К тому времени оторопелый Мусатов, понявший, в чем суть, вопросил: «Какие величайшие истины в мире?»
«Все утончается, дифференцируясь…»
«Я это сам хорошо знаю», – заметил разочарованный Мусатов, отчего кривляка вдруг пришел в неописанный восторг.
«Неужели? – кричал он, – вы дошли до этого!»
«Конечно: у нас это знает любой гимназист четвертого класса».
«Уж не знаете ли вы и того, что все возвращается?» – вопил ломака с пояснительными жестами.
«Как же, знаю и это, – досадовал Мусатов, – и не за этим пришел…»
«В таком случае мне больше нечему учить вас, ученейший», – визжал Петенька, корча злорадную гримасу, всплеснув руками в притворном изумлении…
«Пожалуй, сообщу вам тайну тайн, чтобы вы успокоились: тайн нет».
Висячая лампа коптила, как во всяком казенном заведении. Смрадная копоть заставляла чихать Мусатова.

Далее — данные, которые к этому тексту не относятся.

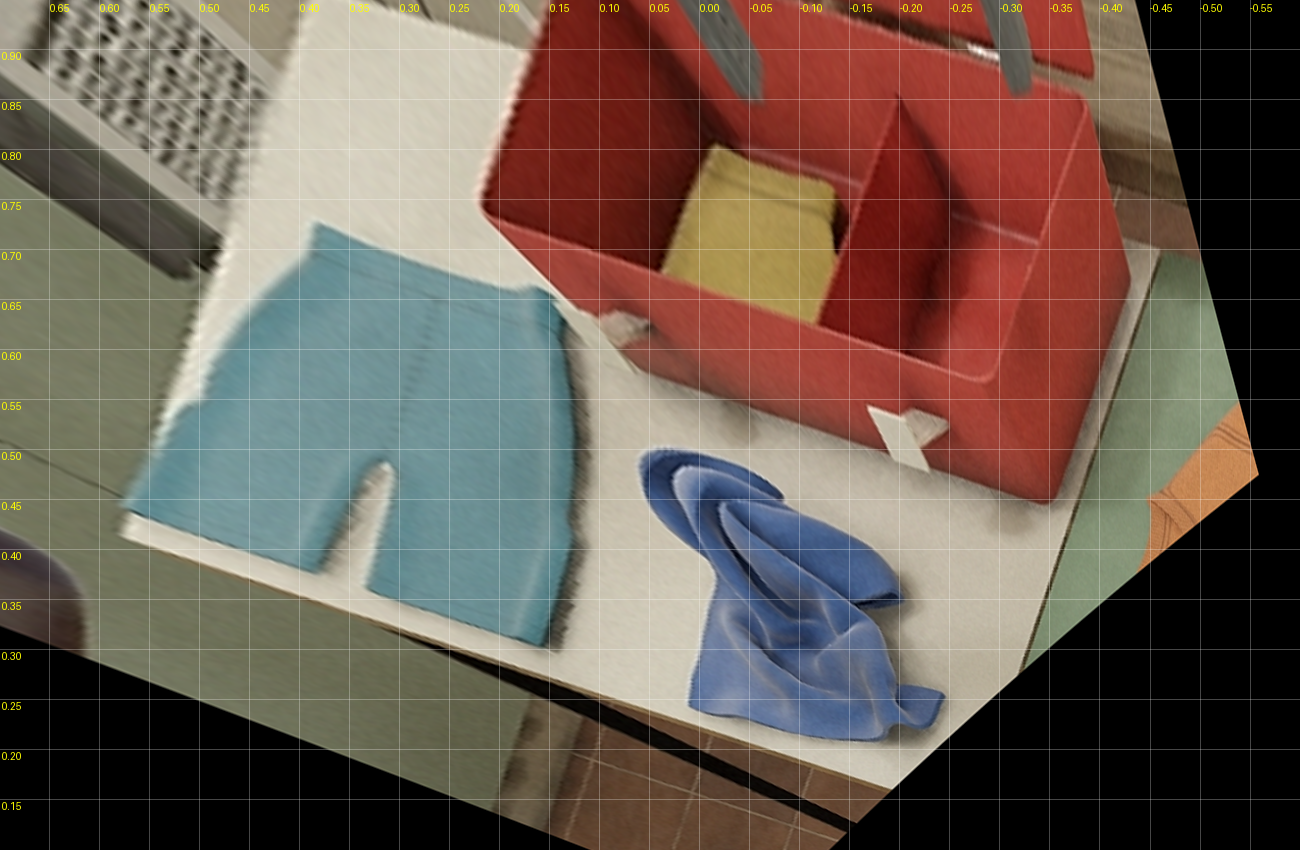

Мусатов окончательно огорчился ломакиной ложью и, ударив по столу кулаком, неожиданно для себя громыхнул: «Не проведете, голубчики!»

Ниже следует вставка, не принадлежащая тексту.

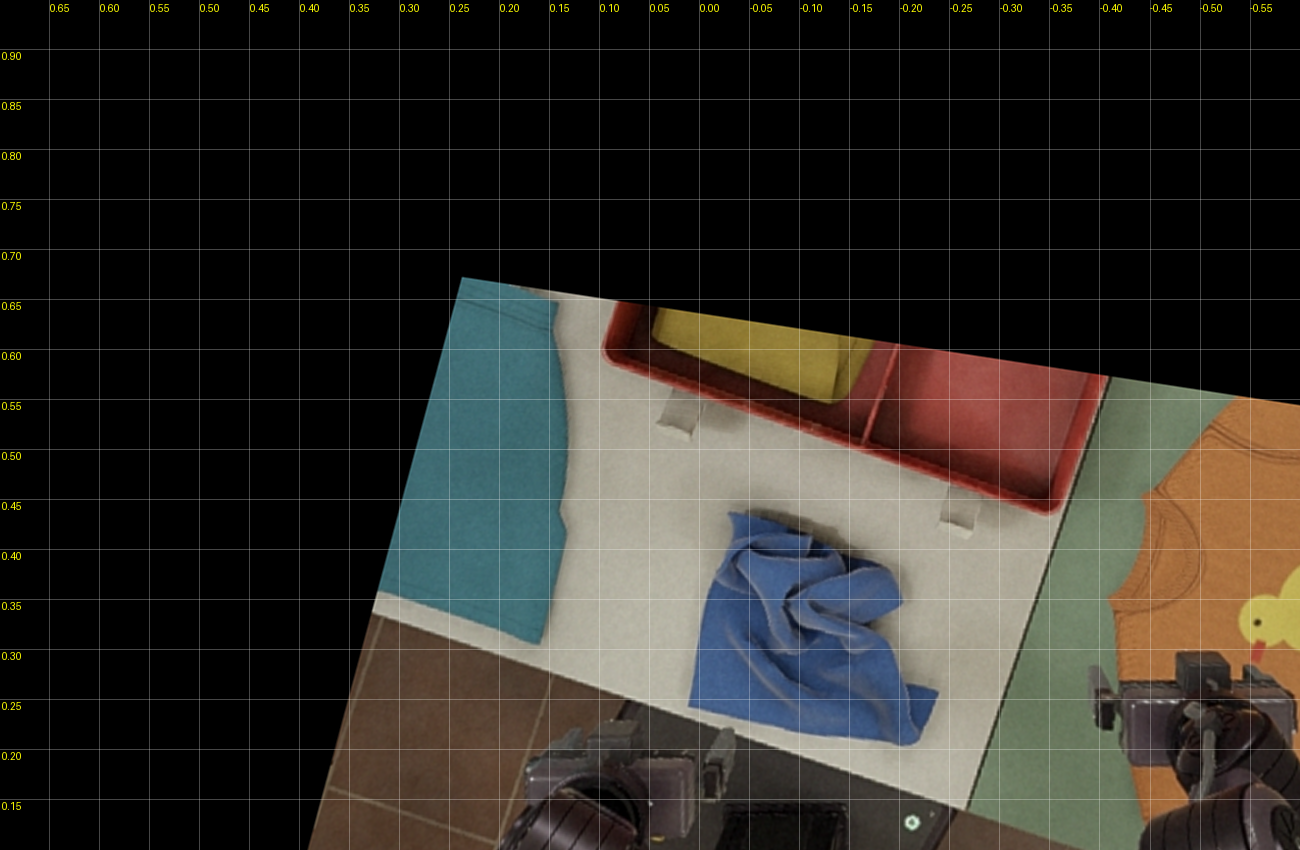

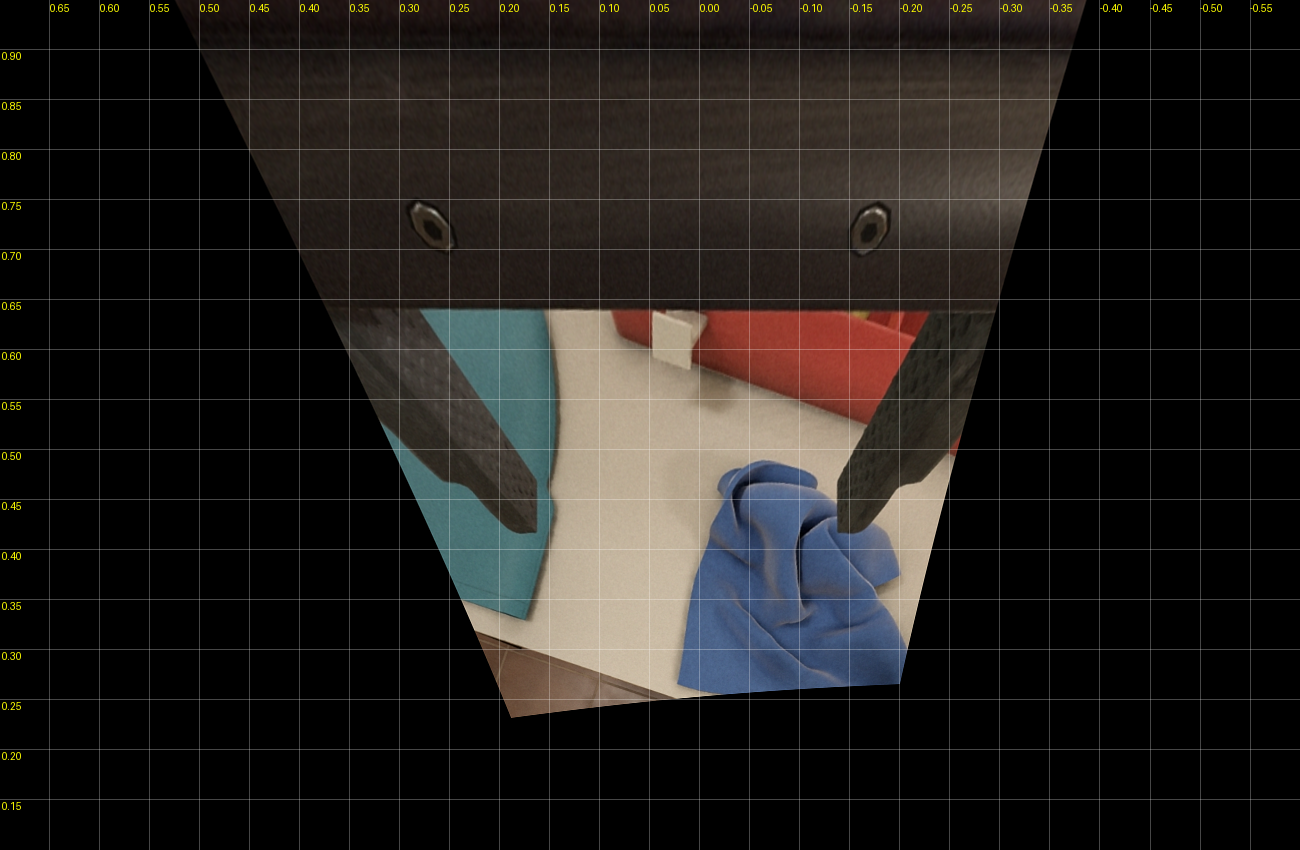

Пьяный и наглый, он напоминал теперь своего брата, Павла.
«Ты не смеешь не верить, – зашелестел Петр, как осенний ветер, наклоняя грозное лицо свое к лицу Мусатова, обрызгивая его слюной, как дождем: – Потому что я – сущность, вещь сама по себе!»

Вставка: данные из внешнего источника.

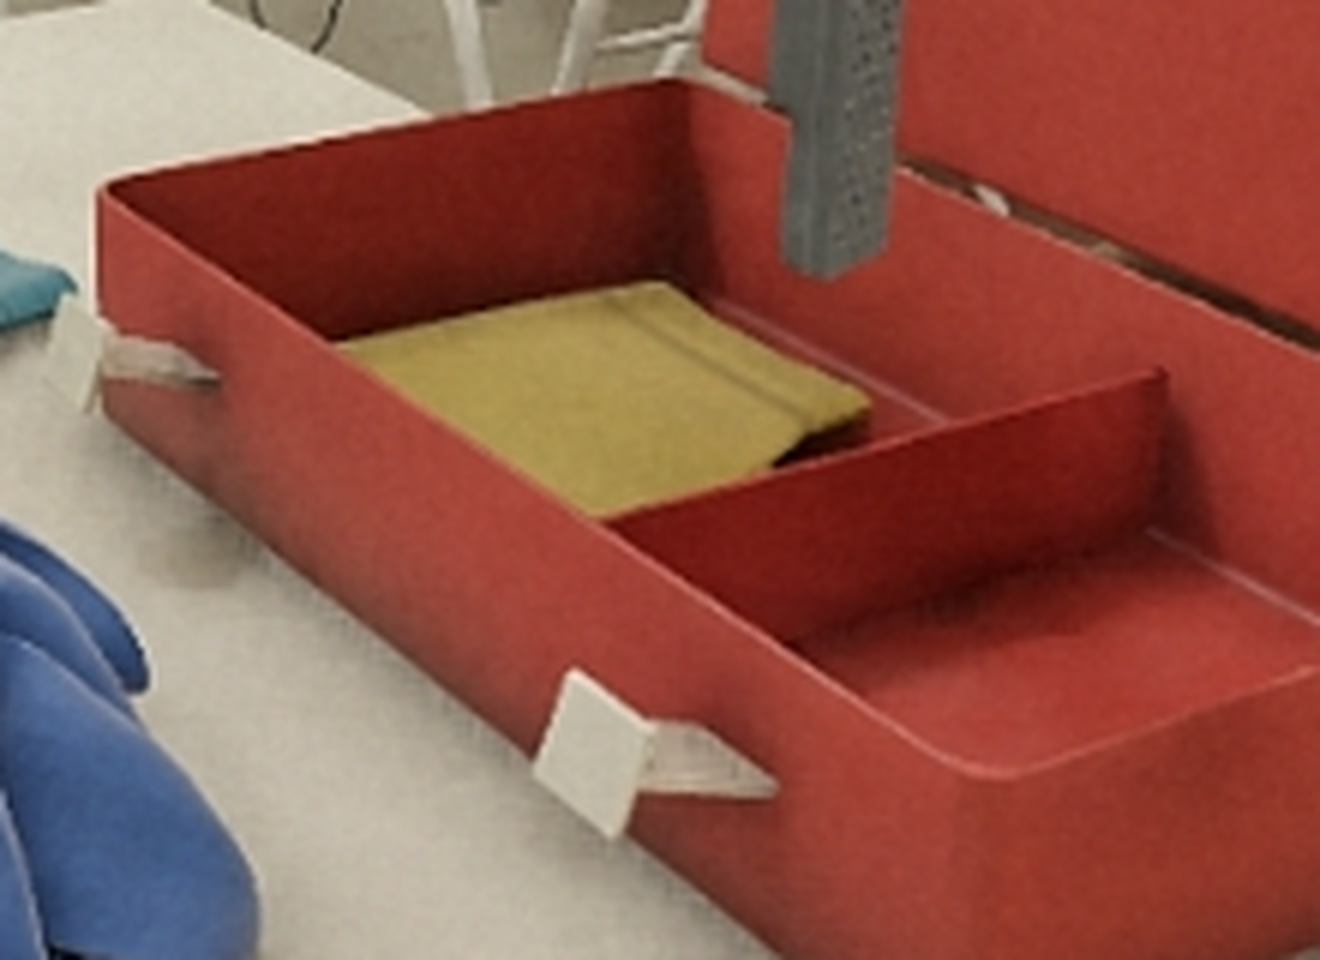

Залпом выпил Мусатов несколько стаканов воды, схватил себя за голову и горел, как в лихорадке; в ушах его раздавались слова заговорившего толстячка: «Положим – стоит африканская жара… Я раздеваюсь донага и валяюсь на муравьиной куче… Множество маленьких насекомых впиваются в мое тело!»
Толстяк ползал по полу и хохотал, хохотал до упаду.
«Неужели мне открылся мир четвертого измерения?» – думал Мусатов, ужасаясь устройством этого мира, а сущность вещей в образе Петрушки подсказывала: «Да, да, да, да, да! Миллион раз да! Это – так называемый мир четвертого измерения!.. Дело в том, что его не существует вовсе… Люди исколесили три измерения вдоль и поперек. Они все узнали, но не угомонились, узнавши. Подобно горьким пьяницам, им нужно все больше и больше водки, хотя водка-то вышла и бутылка пуста… Ну, вот они и придумали у себя за стеной какое-то четвертое измерение… Ну, вот они и колотят в стену, желая пробить брешь в это четвертое измерение… Пусть поберегутся! – орал он так, что стены дрогнули, и при этом блеснули белые зубы его и белки глаз. Пусть поберегутся, сотому что Мститель жив… Чу! Над нами шум зловещих крыльев, точно над Гоморрой в день ее гибели!»
«Но за стеной есть что-нибудь?» – шептал Мусатов, помертвев.
«Такая же комната, с такими же обоями, как во всяком казенном заведении, с таким же чудаком, который, бия кулаком в стену, воображает, что за стеной есть что-то иное… Пусть побережется, потому что Мучитель, как огромный, мохнатый паук, расставляет сети безумцу, чтобы насладиться воспламененной кровью его!»
Так сказав, Петр нахмурил свои нависшие брови, и зеленые молнии с ужасающей яростью заблистали в диких очах. Но он быстро погасил эти огоньки, закатил глаза и казался потухшим вулканом.